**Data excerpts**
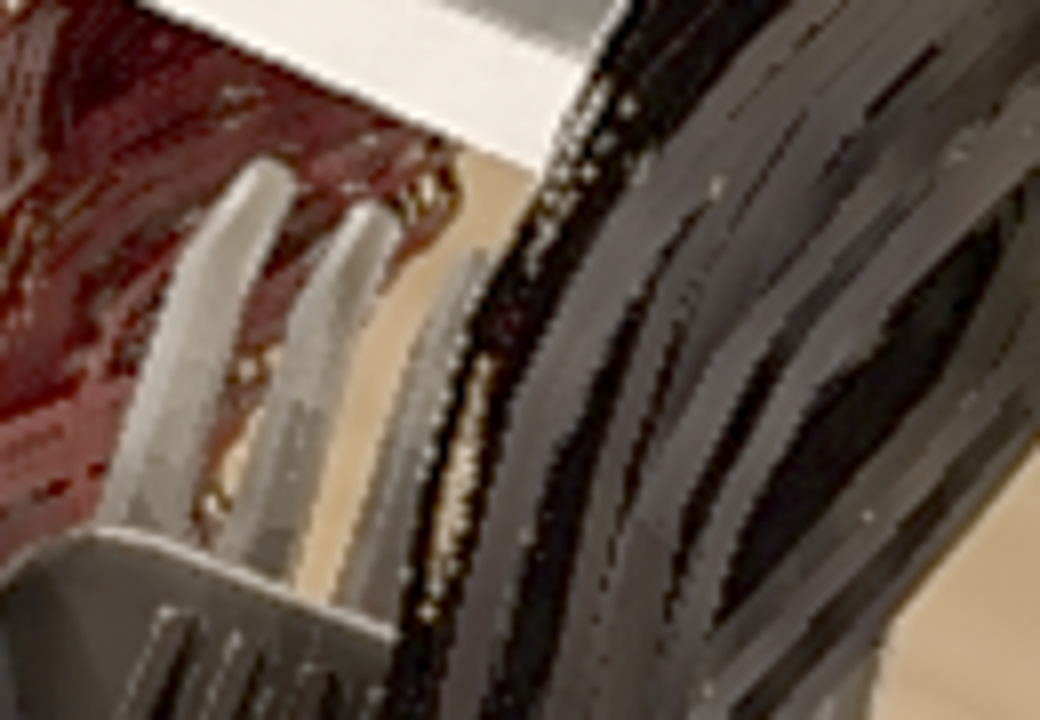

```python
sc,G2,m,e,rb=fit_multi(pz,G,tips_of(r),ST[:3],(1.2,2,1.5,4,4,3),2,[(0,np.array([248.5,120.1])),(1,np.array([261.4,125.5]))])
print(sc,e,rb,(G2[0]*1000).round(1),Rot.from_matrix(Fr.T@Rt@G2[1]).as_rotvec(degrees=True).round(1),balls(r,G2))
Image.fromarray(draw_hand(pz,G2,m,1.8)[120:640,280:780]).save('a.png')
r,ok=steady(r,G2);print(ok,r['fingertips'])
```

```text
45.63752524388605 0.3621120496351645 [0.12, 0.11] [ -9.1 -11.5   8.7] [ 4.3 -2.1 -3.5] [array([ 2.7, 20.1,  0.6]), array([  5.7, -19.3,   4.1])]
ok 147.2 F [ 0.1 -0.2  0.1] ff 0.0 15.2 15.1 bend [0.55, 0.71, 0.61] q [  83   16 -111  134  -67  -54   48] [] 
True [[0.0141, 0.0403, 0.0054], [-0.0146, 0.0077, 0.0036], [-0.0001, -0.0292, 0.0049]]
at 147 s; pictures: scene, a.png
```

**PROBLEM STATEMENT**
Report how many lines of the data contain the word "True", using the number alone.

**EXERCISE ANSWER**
2